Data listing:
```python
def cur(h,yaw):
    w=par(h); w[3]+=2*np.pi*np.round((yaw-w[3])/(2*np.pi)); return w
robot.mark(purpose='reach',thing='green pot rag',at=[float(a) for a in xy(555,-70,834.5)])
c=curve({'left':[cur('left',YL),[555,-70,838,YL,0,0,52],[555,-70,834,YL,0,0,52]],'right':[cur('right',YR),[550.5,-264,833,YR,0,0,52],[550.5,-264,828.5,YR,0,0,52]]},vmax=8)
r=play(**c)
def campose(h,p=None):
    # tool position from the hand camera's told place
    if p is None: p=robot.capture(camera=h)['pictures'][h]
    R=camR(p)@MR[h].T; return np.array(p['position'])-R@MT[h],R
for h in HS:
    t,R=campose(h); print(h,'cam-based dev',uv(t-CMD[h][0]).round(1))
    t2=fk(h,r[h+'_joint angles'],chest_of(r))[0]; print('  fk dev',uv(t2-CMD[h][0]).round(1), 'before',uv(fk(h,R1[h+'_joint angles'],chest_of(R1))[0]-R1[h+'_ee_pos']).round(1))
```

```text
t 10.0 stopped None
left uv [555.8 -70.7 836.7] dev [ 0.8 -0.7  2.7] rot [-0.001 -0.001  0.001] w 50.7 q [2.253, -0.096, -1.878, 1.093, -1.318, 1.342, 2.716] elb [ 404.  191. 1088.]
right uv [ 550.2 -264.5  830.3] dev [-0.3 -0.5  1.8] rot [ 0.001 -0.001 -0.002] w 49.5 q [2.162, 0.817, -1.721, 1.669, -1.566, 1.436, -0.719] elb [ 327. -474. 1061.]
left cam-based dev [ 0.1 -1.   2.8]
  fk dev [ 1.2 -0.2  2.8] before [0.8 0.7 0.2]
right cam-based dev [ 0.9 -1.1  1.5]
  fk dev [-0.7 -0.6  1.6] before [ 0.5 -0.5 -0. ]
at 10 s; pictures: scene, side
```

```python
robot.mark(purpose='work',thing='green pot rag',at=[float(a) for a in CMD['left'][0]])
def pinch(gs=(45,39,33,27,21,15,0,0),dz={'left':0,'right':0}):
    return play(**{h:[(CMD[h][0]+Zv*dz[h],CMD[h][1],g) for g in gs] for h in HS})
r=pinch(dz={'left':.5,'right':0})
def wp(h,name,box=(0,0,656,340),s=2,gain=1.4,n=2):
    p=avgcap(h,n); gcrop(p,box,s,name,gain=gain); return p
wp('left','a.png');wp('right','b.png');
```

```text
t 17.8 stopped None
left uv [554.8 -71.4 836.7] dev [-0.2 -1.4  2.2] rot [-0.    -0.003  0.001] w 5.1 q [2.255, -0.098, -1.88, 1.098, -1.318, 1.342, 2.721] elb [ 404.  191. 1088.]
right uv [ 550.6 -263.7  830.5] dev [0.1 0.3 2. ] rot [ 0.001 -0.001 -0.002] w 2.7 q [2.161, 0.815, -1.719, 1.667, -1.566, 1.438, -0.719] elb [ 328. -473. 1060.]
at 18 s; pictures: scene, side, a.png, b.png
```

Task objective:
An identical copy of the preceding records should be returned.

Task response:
```python
def cur(h,yaw):
    w=par(h); w[3]+=2*np.pi*np.round((yaw-w[3])/(2*np.pi)); return w
robot.mark(purpose='reach',thing='green pot rag',at=[float(a) for a in xy(555,-70,834.5)])
c=curve({'left':[cur('left',YL),[555,-70,838,YL,0,0,52],[555,-70,834,YL,0,0,52]],'right':[cur('right',YR),[550.5,-264,833,YR,0,0,52],[550.5,-264,828.5,YR,0,0,52]]},vmax=8)
r=play(**c)
def campose(h,p=None):
    # tool position from the hand camera's told place
    if p is None: p=robot.capture(camera=h)['pictures'][h]
    R=camR(p)@MR[h].T; return np.array(p['position'])-R@MT[h],R
for h in HS:
    t,R=campose(h); print(h,'cam-based dev',uv(t-CMD[h][0]).round(1))
    t2=fk(h,r[h+'_joint angles'],chest_of(r))[0]; print('  fk dev',uv(t2-CMD[h][0]).round(1), 'before',uv(fk(h,R1[h+'_joint angles'],chest_of(R1))[0]-R1[h+'_ee_pos']).round(1))
```

```text
t 10.0 stopped None
left uv [555.8 -70.7 836.7] dev [ 0.8 -0.7  2.7] rot [-0.001 -0.001  0.001] w 50.7 q [2.253, -0.096, -1.878, 1.093, -1.318, 1.342, 2.716] elb [ 404.  191. 1088.]
right uv [ 550.2 -264.5  830.3] dev [-0.3 -0.5  1.8] rot [ 0.001 -0.001 -0.002] w 49.5 q [2.162, 0.817, -1.721, 1.669, -1.566, 1.436, -0.719] elb [ 327. -474. 1061.]
left cam-based dev [ 0.1 -1.   2.8]
  fk dev [ 1.2 -0.2  2.8] before [0.8 0.7 0.2]
right cam-based dev [ 0.9 -1.1  1.5]
  fk dev [-0.7 -0.6  1.6] before [ 0.5 -0.5 -0. ]
at 10 s; pictures: scene, side
```

```python
robot.mark(purpose='work',thing='green pot rag',at=[float(a) for a in CMD['left'][0]])
def pinch(gs=(45,39,33,27,21,15,0,0),dz={'left':0,'right':0}):
    return play(**{h:[(CMD[h][0]+Zv*dz[h],CMD[h][1],g) for g in gs] for h in HS})
r=pinch(dz={'left':.5,'right':0})
def wp(h,name,box=(0,0,656,340),s=2,gain=1.4,n=2):
    p=avgcap(h,n); gcrop(p,box,s,name,gain=gain); return p
wp('left','a.png');wp('right','b.png');
```

```text
t 17.8 stopped None
left uv [554.8 -71.4 836.7] dev [-0.2 -1.4  2.2] rot [-0.    -0.003  0.001] w 5.1 q [2.255, -0.098, -1.88, 1.098, -1.318, 1.342, 2.721] elb [ 404.  191. 1088.]
right uv [ 550.6 -263.7  830.5] dev [0.1 0.3 2. ] rot [ 0.001 -0.001 -0.002] w 2.7 q [2.161, 0.815, -1.719, 1.667, -1.566, 1.438, -0.719] elb [ 328. -473. 1060.]
at 18 s; pictures: scene, side, a.png, b.png
```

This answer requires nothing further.